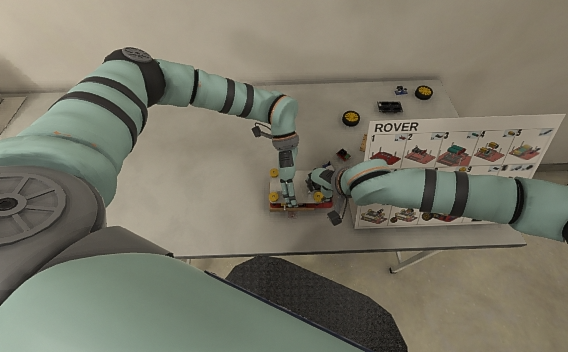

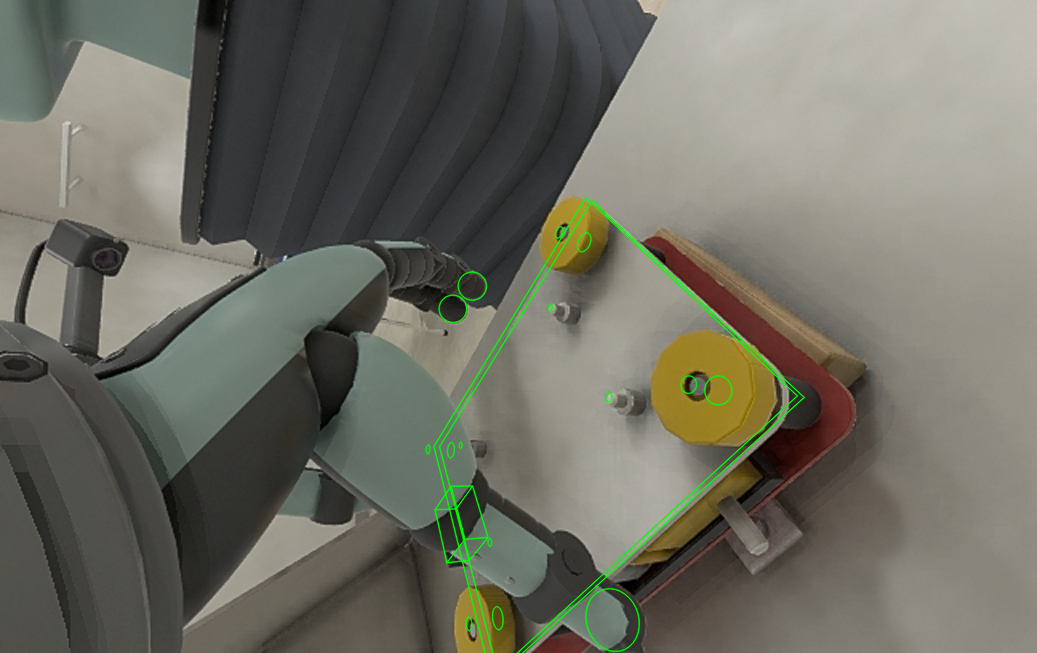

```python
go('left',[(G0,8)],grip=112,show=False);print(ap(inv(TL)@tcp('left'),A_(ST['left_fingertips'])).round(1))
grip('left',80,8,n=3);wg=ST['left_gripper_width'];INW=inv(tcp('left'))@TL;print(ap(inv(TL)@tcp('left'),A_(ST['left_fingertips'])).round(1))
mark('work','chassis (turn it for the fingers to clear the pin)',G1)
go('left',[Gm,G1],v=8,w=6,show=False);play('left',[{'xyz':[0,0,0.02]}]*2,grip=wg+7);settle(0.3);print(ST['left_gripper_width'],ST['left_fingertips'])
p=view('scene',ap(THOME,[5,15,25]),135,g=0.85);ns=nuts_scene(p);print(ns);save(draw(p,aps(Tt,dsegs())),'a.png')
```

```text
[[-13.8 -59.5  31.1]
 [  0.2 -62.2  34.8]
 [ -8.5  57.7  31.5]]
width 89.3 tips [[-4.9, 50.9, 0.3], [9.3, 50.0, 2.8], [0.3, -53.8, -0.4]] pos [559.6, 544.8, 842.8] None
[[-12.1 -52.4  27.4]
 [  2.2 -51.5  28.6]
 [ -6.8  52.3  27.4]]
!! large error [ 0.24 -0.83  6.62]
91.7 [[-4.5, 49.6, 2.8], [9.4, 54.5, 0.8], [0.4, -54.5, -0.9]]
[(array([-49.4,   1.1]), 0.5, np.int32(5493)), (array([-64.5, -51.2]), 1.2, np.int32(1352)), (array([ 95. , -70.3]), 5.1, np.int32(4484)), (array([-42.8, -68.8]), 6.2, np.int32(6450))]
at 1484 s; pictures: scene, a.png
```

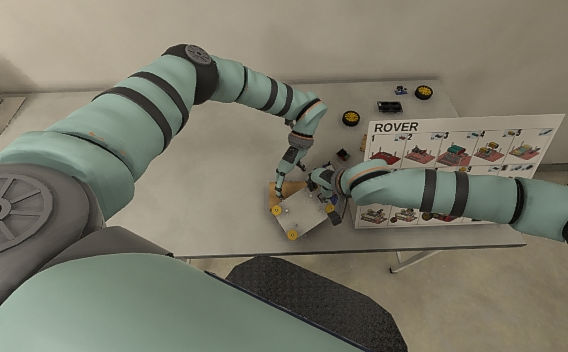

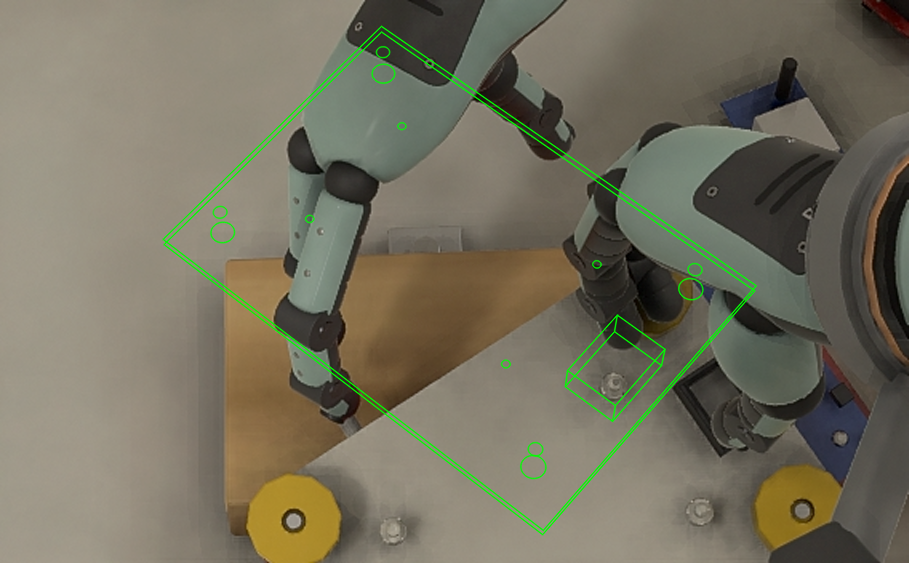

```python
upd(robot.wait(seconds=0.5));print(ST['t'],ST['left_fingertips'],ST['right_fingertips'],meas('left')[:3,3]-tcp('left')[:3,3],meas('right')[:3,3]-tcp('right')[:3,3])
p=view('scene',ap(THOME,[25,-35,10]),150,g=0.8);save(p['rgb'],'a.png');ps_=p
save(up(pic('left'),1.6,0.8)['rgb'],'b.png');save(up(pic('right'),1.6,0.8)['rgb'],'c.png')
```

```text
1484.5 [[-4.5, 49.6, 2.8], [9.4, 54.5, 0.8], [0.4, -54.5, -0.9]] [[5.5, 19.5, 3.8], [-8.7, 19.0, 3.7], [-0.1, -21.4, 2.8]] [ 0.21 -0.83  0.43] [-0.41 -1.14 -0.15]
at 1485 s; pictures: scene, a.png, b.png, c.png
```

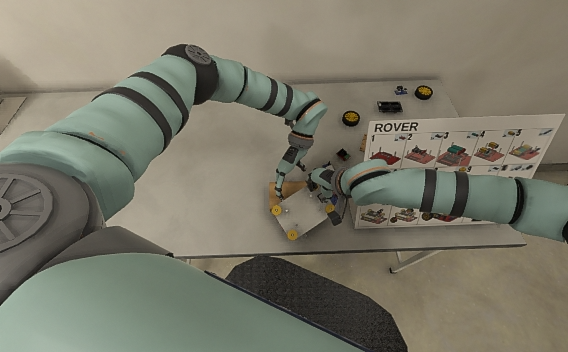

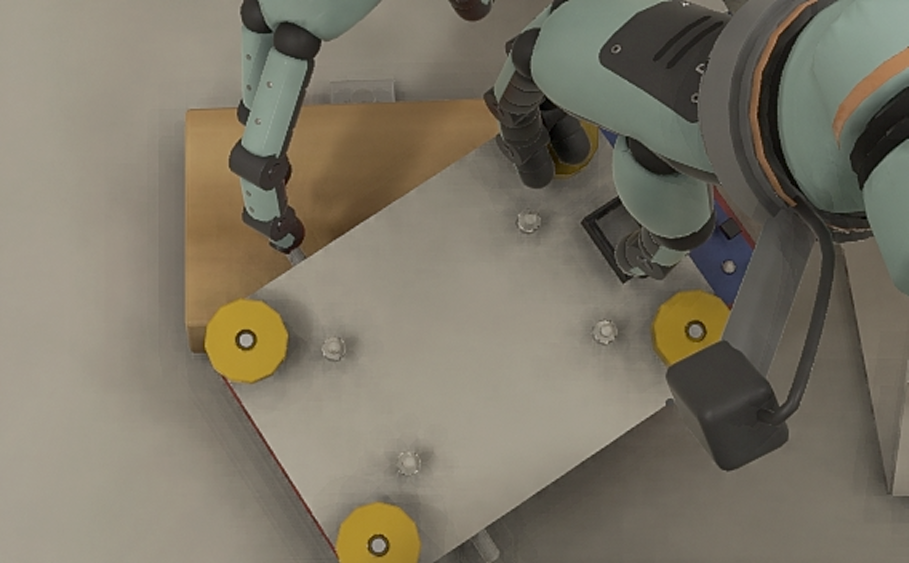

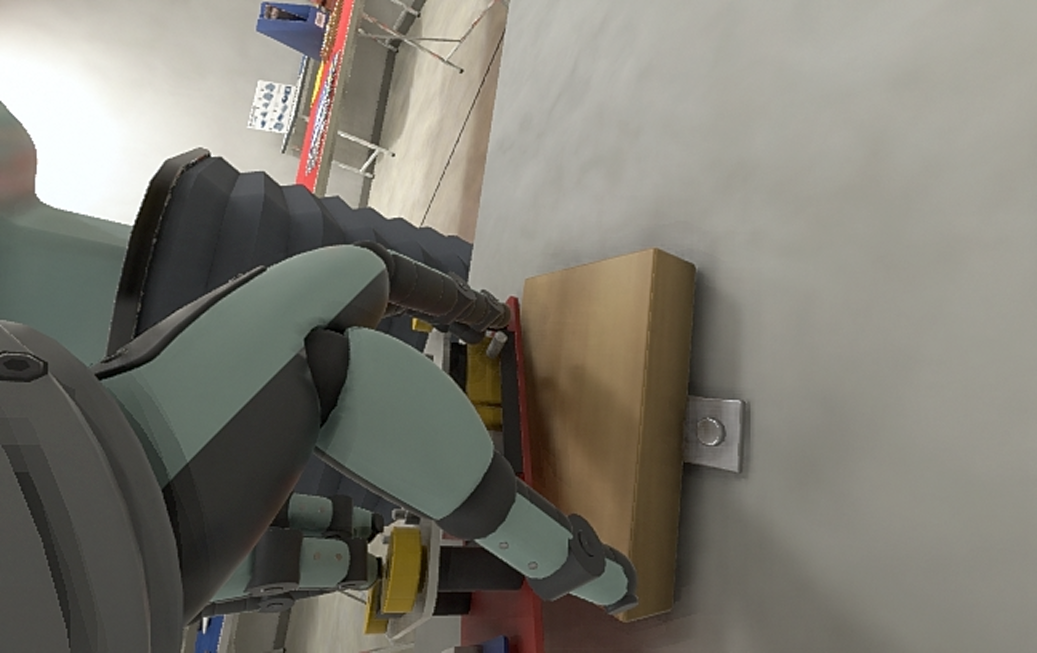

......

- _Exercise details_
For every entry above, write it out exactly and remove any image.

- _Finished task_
```python
go('left',[(G0,8)],grip=112,show=False);print(ap(inv(TL)@tcp('left'),A_(ST['left_fingertips'])).round(1))
grip('left',80,8,n=3);wg=ST['left_gripper_width'];INW=inv(tcp('left'))@TL;print(ap(inv(TL)@tcp('left'),A_(ST['left_fingertips'])).round(1))
mark('work','chassis (turn it for the fingers to clear the pin)',G1)
go('left',[Gm,G1],v=8,w=6,show=False);play('left',[{'xyz':[0,0,0.02]}]*2,grip=wg+7);settle(0.3);print(ST['left_gripper_width'],ST['left_fingertips'])
p=view('scene',ap(THOME,[5,15,25]),135,g=0.85);ns=nuts_scene(p);print(ns);save(draw(p,aps(Tt,dsegs())),'a.png')
```

```text
[[-13.8 -59.5  31.1]
 [  0.2 -62.2  34.8]
 [ -8.5  57.7  31.5]]
width 89.3 tips [[-4.9, 50.9, 0.3], [9.3, 50.0, 2.8], [0.3, -53.8, -0.4]] pos [559.6, 544.8, 842.8] None
[[-12.1 -52.4  27.4]
 [  2.2 -51.5  28.6]
 [ -6.8  52.3  27.4]]
!! large error [ 0.24 -0.83  6.62]
91.7 [[-4.5, 49.6, 2.8], [9.4, 54.5, 0.8], [0.4, -54.5, -0.9]]
[(array([-49.4,   1.1]), 0.5, np.int32(5493)), (array([-64.5, -51.2]), 1.2, np.int32(1352)), (array([ 95. , -70.3]), 5.1, np.int32(4484)), (array([-42.8, -68.8]), 6.2, np.int32(6450))]
at 1484 s; pictures: scene, a.png
```



```python
upd(robot.wait(seconds=0.5));print(ST['t'],ST['left_fingertips'],ST['right_fingertips'],meas('left')[:3,3]-tcp('left')[:3,3],meas('right')[:3,3]-tcp('right')[:3,3])
p=view('scene',ap(THOME,[25,-35,10]),150,g=0.8);save(p['rgb'],'a.png');ps_=p
save(up(pic('left'),1.6,0.8)['rgb'],'b.png');save(up(pic('right'),1.6,0.8)['rgb'],'c.png')
```

```text
1484.5 [[-4.5, 49.6, 2.8], [9.4, 54.5, 0.8], [0.4, -54.5, -0.9]] [[5.5, 19.5, 3.8], [-8.7, 19.0, 3.7], [-0.1, -21.4, 2.8]] [ 0.21 -0.83  0.43] [-0.41 -1.14 -0.15]
at 1485 s; pictures: scene, a.png, b.png, c.png
```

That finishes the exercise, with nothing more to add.